Kevin is my friend who can do everything. Whether it’s physical labor, electronics or computer related, Kevin always has the answer. He doesn’t look like a jock, and I’ve never heard him express any interest in sports (a continuing trend with my friends), but he kayaks and camps and is generally at home in the outdoors.

He would give you the shirt off his back. He would. End of story.

A few months ago Kevin had some back trouble. Who knows why these things happen. He had surgery. Back problems don’t go away all at once, as Kevin found. We really hadn’t discussed the surgery in a while and I assumed he was healing.

Last Thursday I spoke to Kevin, first on Instant Messenger and then on the phone. He was in the hospital.

His symptoms were back pain and nausea. When he went for medical treatment, he was told he needed to be in the hospital right then – they literally walked him over.

Doctors had discovered a blood clot in his pancreas. Blood clots are serious stuff, so he went to have it ‘fixed’.

After we got off the phone, I did what most people do in 2006, I went to the Internet to research his trouble.

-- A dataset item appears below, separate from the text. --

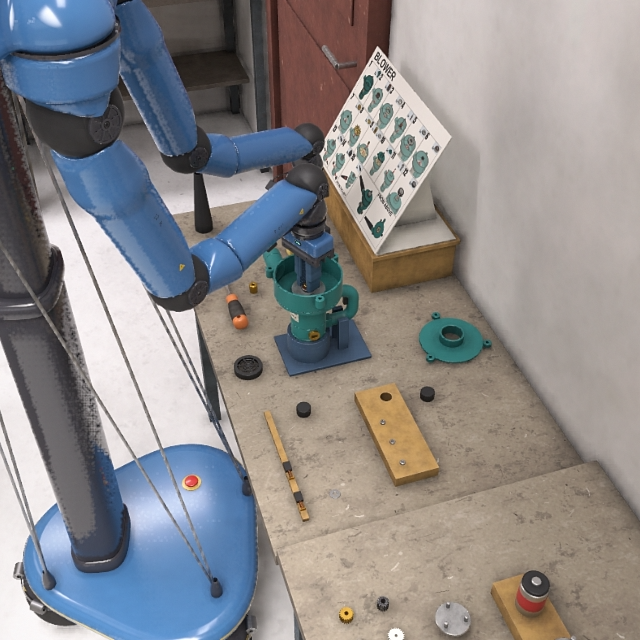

Enter “pancreas blood clot” in Google and the first citation’s headline is: “ACS :: How Is Cancer of the Pancreas Diagnosed?”

It had never entered my mind. It had probably never entered Kevin’s either. He’s not even 50. He doesn’t smoke or drink. He’s easy going and non-stressful. He has lived the observant life and, religion aside, he’s still a wonderful person.

I went to visit Kevin on Thursday. He was in a pleasantly bright room with the door open and a curtain giving him a modicum of privacy. He had his laptop and cellphone at the ready. He was lying in bed, over the covers. There was a currently unused ‘port’ for intravenous fluid on his wrist.

If Kevin was sick, I couldn’t see it.

We talked about my Internet project. Kevin was my go-to guy when I ran into problems and he was designing the backend interface to the database.

I told him to forget it. But he said it would be a good way to pass the time.

We spoke again Friday. He was originally supposed to be leaving, but some tests had come back and he had pancreatic cancer. He said it like you might say you had peeling paint at home. He was relaxed… unphased.

From Wikipedia: Patients diagnosed with pancreatic cancer typically have a poor prognosis because the cancer usually causes no symptoms early on, leading to metastatic disease at time of diagnosis. Median survival from diagnosis is around 3 to 6 months; 5-year survival is 5%

Kevin came home Saturday evening.

&#185 – I apologize, because I don’t think it’s actually called a church and elder might be an inaccurate term. He is the lay person who runs the services.

Addendum – It is January 24, 2008. While installing new software I found this entry. I treaded lightly when I wrote this. Unfortunately, our worst fears were realized and Kevin died from the cancer on June 1, 2007.

He was everything I said he was and more. He really should still be alive. That would be the fair outcome.